"Mister," he asked excitedly of a little man leaning against a post, "what's this?"
"Have ye missed your way and got onto the wrong ferry-boat?" replied the little man gleefully. "I did it once myself. All right, my boy. You've got to go to Staten Island this time. Take it coolly."
"Ferry-boat?" said Jack. "Staten Island? I thought it was the end of the street, going into the Battery!"
"Oh, you're a greenhorn!" laughed the little man "Well, it won't hurt ye; only there's no boat back from the island, on Sunday, till after supper. I'll tell ye all about it. Where'd you come from?"
"From Crofield," said Jack, "and I got here only this morning."
The little man eyed him half-suspiciously for a moment, and then led him to the rail of the boat.
"Look back there," he said. "Yonder's the Battery. You ought to have kept on. It's too much for me how you ever got aboard of this 'ere boat without knowing it!" And he went on with a long string of explanations, of which Jack understood about half, with the help of what he recalled from his guide-book. All the while, however, they were having a sail across the beautiful bay, and little by little Jack made up his mind not to care.
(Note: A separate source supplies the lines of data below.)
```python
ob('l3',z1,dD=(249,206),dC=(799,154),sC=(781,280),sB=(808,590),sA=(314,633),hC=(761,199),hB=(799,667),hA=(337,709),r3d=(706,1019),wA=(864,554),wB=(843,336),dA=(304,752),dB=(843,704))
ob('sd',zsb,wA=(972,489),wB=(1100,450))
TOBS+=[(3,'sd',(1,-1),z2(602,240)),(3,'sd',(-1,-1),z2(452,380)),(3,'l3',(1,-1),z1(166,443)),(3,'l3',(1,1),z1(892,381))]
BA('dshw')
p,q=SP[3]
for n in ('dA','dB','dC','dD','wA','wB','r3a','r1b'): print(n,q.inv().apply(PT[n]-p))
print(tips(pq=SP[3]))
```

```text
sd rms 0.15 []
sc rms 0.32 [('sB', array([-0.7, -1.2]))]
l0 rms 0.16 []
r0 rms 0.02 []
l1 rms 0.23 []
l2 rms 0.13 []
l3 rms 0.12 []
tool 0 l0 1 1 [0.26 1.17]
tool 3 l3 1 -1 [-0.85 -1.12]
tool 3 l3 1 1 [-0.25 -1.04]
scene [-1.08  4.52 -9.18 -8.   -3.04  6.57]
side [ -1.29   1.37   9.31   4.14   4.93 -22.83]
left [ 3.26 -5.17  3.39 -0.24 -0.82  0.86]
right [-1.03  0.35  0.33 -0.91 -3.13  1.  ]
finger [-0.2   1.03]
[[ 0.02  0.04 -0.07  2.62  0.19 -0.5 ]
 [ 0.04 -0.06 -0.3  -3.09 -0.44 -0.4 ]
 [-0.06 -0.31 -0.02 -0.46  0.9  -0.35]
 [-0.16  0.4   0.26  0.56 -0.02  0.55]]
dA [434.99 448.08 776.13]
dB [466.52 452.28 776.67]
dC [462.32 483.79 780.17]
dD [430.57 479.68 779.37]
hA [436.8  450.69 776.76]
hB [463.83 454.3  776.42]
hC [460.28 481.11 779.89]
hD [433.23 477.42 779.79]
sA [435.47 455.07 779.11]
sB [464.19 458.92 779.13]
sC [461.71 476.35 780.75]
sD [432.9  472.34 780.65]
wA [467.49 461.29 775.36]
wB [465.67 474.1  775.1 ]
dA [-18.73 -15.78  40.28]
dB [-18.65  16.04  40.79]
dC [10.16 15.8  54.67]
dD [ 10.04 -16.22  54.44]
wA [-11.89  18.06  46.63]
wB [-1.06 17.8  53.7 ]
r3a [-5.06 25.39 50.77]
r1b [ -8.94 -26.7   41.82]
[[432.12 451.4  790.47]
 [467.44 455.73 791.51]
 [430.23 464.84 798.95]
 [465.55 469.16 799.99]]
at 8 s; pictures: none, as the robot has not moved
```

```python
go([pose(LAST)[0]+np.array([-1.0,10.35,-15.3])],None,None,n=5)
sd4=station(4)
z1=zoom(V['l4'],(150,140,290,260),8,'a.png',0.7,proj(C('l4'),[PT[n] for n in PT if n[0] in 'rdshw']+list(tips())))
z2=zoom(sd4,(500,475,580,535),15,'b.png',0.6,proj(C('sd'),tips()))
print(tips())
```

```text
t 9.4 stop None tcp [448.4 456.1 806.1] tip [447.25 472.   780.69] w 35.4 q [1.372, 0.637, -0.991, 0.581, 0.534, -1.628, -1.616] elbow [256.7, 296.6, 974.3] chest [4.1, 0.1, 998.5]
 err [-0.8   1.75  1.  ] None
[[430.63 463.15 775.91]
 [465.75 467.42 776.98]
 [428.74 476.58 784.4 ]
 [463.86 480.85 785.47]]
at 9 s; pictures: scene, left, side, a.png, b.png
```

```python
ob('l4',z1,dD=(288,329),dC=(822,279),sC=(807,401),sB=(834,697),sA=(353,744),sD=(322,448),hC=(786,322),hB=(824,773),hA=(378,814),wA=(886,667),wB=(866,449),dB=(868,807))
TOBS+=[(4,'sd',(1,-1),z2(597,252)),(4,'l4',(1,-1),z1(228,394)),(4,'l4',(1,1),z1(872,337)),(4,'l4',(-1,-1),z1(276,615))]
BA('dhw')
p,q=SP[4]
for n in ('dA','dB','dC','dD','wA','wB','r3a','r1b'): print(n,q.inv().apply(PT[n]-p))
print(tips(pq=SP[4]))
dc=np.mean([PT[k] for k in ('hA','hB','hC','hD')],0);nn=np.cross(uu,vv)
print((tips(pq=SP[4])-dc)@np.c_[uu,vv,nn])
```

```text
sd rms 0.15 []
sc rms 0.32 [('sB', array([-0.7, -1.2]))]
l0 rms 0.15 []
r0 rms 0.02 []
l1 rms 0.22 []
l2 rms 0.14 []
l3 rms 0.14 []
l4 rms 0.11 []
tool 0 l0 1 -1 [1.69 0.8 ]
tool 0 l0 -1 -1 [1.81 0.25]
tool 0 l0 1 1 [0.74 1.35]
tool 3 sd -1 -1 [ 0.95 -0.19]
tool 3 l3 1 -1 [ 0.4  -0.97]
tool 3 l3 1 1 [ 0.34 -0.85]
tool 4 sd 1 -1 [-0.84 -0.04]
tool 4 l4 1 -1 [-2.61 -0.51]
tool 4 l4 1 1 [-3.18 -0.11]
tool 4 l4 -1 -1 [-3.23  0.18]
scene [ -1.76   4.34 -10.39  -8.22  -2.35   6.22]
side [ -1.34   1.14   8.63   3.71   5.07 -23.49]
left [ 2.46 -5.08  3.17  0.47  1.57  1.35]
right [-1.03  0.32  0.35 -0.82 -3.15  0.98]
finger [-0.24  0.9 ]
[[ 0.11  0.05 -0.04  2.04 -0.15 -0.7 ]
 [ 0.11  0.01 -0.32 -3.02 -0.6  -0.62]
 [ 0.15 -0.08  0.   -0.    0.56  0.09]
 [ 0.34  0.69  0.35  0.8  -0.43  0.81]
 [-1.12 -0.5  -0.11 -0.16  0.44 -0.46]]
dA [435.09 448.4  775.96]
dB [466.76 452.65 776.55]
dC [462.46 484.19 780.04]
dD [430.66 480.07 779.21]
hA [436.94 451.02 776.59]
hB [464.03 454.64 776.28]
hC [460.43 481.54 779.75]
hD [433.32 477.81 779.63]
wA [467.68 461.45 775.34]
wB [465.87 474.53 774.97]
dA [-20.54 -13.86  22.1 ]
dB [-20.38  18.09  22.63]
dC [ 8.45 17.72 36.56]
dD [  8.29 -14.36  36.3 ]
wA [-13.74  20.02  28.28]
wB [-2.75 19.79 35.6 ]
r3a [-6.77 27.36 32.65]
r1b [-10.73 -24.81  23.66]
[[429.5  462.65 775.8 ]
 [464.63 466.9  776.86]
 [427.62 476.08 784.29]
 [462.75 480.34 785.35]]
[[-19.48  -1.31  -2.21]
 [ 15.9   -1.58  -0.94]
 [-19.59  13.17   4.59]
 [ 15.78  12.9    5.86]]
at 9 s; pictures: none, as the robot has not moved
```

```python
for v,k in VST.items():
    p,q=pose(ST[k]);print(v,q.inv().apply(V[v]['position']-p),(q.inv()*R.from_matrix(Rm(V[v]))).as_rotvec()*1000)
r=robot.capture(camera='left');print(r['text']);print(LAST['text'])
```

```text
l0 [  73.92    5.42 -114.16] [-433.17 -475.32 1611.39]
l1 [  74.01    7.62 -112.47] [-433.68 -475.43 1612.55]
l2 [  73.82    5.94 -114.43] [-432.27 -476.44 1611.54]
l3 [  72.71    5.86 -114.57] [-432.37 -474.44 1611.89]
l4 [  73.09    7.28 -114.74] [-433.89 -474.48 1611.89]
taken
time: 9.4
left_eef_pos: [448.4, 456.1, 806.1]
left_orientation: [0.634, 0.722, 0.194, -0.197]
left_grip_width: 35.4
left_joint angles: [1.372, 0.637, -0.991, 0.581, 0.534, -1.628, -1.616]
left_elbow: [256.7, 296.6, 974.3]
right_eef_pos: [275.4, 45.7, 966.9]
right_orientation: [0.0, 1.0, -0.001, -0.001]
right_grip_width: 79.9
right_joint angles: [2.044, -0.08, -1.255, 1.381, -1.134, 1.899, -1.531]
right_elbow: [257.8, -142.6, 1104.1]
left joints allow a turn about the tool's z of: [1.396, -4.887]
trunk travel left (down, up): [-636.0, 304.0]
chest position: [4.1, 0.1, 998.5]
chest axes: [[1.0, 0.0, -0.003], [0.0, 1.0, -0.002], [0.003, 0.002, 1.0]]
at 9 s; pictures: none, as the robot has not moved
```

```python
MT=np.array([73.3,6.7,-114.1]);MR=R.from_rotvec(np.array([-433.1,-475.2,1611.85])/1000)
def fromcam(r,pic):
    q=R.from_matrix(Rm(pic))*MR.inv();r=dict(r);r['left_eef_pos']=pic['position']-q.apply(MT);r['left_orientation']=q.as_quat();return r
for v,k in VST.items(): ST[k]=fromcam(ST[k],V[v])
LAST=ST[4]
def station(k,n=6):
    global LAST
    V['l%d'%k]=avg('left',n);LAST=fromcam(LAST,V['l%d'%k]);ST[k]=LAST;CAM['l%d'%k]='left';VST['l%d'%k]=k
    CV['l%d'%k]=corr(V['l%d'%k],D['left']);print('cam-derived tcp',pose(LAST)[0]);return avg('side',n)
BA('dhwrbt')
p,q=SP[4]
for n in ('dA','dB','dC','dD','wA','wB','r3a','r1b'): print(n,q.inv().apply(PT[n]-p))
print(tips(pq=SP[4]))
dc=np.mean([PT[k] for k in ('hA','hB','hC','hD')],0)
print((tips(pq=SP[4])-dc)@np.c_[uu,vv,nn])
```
"I've made a mistake and slipped right out of the city," he said to himself, "about as soon as I got in! But maybe I can slip back again this evening."
"About the greenest bumpkin I've seen for an age," thought the little man, as he stood and looked at Jack. "It'll take all sorts of blunders to teach him. He is younger than he looks, too. Anyway, this sail won't hurt him a bit."
That was precisely Jack's conclusion long before the swift voyage ended and he walked off the ferry-boat upon the solid ground of Staten Island.